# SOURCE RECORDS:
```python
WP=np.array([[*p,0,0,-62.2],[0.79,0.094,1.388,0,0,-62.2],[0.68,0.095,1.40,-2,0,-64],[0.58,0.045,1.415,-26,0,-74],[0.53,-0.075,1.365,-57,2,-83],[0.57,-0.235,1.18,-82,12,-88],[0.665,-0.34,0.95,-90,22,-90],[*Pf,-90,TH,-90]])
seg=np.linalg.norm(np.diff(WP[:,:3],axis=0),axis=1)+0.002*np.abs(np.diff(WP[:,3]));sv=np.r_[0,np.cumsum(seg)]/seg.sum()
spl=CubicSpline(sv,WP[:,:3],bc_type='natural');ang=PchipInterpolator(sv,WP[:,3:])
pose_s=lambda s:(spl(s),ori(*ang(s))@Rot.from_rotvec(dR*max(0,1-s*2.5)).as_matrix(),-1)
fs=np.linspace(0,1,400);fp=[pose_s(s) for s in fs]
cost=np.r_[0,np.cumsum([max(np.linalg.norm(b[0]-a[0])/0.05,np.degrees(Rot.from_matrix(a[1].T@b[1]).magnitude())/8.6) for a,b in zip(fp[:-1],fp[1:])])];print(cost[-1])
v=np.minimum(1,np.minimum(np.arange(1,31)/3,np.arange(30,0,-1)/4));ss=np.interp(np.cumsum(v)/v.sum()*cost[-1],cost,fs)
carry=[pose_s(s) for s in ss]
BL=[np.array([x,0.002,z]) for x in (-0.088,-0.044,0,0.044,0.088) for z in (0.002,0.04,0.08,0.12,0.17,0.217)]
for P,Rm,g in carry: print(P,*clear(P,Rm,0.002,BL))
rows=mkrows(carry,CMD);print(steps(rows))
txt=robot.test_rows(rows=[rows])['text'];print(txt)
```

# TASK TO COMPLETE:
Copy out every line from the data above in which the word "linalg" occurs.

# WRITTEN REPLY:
seg=np.linalg.norm(np.diff(WP[:,:3],axis=0),axis=1)+0.002*np.abs(np.diff(WP[:,3]));sv=np.r_[0,np.cumsum(seg)]/seg.sum()
cost=np.r_[0,np.cumsum([max(np.linalg.norm(b[0]-a[0])/0.05,np.degrees(Rot.from_matrix(a[1].T@b[1]).magnitude())/8.6) for a,b in zip(fp[:-1],fp[1:])])];print(cost[-1])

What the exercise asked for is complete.